I slide into the undergrowth. Sniffing for a good spot. Snow falls onto my back and I shake it off, irritated. And then… I begin to dig. Hey – some privacy here! How rude! Come back next week, and I’ll tell you about what I found out about the Slaves’ holiday then. In the meantime, I am closing the metaphorical door on this post.
Previous episodes: 1) The Gift , 2) If they only knew… and 3) The Suitcase Sign.
Guy T Martland is the author of a few science fiction novels, one of which (The Scion) was briefly published. His short fiction has appeared in a number of places, including Perihelion SF, Albedo One, Bards & Sages Quarterly and Shoreline of Infinity. He lives in Dorset, England, close to where R L Stevenson wrote 'The Strange Case of Dr Jekyll and Mr Hyde'. When he isn’t writing, he works as a pathologist and plays a nineteenth century violin (but not at the same time).
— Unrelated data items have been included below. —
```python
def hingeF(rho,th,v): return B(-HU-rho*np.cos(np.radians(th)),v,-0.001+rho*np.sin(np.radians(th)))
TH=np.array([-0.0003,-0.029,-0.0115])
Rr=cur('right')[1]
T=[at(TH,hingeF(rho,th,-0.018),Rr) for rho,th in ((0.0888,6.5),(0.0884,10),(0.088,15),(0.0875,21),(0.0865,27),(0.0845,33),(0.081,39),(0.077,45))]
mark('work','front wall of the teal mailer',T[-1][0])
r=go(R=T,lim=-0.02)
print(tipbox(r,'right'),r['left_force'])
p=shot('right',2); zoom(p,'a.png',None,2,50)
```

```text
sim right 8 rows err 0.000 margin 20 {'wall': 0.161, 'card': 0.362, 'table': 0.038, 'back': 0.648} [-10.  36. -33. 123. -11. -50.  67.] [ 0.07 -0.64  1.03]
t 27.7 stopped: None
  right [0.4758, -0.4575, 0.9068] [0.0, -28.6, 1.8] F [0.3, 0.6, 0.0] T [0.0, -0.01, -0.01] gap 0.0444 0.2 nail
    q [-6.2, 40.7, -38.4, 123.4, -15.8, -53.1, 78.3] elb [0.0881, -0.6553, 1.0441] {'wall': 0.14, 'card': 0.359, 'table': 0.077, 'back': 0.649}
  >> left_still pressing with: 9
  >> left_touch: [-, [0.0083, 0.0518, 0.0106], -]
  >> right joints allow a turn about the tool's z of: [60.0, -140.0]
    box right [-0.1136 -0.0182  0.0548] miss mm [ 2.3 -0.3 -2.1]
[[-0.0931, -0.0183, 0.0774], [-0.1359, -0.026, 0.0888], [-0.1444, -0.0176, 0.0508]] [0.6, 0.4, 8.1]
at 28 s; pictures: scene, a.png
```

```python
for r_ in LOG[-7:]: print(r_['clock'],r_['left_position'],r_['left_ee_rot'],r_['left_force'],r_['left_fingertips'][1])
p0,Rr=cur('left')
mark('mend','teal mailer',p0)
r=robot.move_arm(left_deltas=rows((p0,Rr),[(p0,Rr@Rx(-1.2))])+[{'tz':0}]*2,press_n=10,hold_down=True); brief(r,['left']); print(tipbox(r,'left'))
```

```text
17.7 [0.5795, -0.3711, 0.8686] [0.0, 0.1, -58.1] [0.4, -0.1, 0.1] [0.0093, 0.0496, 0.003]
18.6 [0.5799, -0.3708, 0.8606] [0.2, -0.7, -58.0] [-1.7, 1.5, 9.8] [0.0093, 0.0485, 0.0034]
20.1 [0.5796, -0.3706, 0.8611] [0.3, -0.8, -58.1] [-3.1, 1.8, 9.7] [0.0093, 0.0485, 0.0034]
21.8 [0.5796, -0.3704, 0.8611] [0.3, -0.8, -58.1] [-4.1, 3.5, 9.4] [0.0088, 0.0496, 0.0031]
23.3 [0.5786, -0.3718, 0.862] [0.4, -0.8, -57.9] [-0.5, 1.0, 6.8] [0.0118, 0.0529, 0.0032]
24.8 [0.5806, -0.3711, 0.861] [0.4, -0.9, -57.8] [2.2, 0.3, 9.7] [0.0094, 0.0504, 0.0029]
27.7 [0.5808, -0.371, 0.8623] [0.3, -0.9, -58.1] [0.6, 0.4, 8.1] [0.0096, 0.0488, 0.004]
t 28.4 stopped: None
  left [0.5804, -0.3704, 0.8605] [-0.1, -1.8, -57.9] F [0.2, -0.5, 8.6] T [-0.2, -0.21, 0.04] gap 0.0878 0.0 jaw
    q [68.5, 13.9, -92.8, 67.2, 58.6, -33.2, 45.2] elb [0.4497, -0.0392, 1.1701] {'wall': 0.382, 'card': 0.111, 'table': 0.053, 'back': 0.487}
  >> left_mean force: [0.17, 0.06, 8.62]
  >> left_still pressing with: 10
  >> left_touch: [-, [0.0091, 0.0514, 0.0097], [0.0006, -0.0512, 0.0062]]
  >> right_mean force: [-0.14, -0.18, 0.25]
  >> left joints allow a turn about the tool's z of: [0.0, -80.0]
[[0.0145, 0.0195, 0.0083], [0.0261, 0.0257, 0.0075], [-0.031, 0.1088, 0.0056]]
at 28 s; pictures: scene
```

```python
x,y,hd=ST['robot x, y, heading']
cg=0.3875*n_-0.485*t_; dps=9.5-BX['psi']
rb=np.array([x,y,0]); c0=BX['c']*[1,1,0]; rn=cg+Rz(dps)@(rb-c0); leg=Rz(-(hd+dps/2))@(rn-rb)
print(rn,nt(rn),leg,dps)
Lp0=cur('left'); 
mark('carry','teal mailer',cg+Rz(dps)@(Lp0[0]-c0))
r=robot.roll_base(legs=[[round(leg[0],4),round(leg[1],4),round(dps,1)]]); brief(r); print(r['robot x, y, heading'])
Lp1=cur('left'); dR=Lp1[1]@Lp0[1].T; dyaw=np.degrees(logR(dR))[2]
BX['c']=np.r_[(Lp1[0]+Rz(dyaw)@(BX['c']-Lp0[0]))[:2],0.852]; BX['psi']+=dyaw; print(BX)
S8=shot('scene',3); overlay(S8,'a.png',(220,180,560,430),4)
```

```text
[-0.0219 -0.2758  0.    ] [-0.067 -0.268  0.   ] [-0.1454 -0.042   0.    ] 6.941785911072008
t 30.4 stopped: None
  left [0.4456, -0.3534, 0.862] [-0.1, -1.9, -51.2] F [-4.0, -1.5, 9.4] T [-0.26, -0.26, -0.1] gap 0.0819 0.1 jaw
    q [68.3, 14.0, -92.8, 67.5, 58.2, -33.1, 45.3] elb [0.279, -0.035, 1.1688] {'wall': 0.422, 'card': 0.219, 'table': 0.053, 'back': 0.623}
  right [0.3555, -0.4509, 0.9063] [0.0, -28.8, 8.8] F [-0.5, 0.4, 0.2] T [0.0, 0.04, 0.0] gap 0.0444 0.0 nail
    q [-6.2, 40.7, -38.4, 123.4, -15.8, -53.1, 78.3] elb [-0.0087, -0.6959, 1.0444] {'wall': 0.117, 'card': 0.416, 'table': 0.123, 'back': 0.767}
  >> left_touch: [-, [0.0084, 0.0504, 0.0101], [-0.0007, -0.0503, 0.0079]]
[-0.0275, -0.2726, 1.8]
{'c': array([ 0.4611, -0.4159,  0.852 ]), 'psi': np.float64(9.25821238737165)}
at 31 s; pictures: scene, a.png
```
At six foot eight inches in height (2.03m), he considers himself the tallest SF writer in the world.
The sequel to "Hoover!" has had 244 hits in 24 hours.
http://www.guytmartland.co.uk/p/curiosity-et-cetera_42.html
And Part Six includes a cameo from... ooh, do I let this cat out of the bag? ... well, it's a cool cat, I'll tell you that!
Ooh, someone wrote a symphony for vacuum cleaners and floor polishers,to be played with a full orchestra? I totally believe it! Our son took a cue from innovative indie band The Books, recording kitchen noises and using the slam of a door on repeat (percussion, beat), mixing in his little sister's whining, and - yeah. Original composition. But no local orchestra would touch it. I love your musical references in every story, Guy, and I love your cat!
"Did you heard about the Slave who wrote that symphony? The one for vacuum cleaners and floor polishers? To be played with a full orchestra?"
No, I had not.
But I believe it.
What a fun story - and poignant too!
Looking forward to the next #Caturday installment!
A Steemit exclusive!
Sir Malcolm Arnold, a renowned British composer, probably best known for his film scores (Bridge over the River Kwai) wrote 'A Grand Grand Overture', which was a symphony for three vacuum cleaners and a floor polisher - it was a humourous, joke piece for some kind of festival. By all accounts he was an interesting character, but whether or not he liked cats remains unknown.
A cat called Dusty has the known record for the most kittens. She had more than 420 kittens in her lifetime.
A tiger's stripes are like fingerprints̢
If they have ample water, cats can tolerate temperatures up to 133 °F.
Mohammed loved cats and reportedly his favorite cat, Muezza, was a tabby. Legend says that tabby cats have an “M” for Mohammed on top of their heads because Mohammad would often rest his hand on the cat’s head.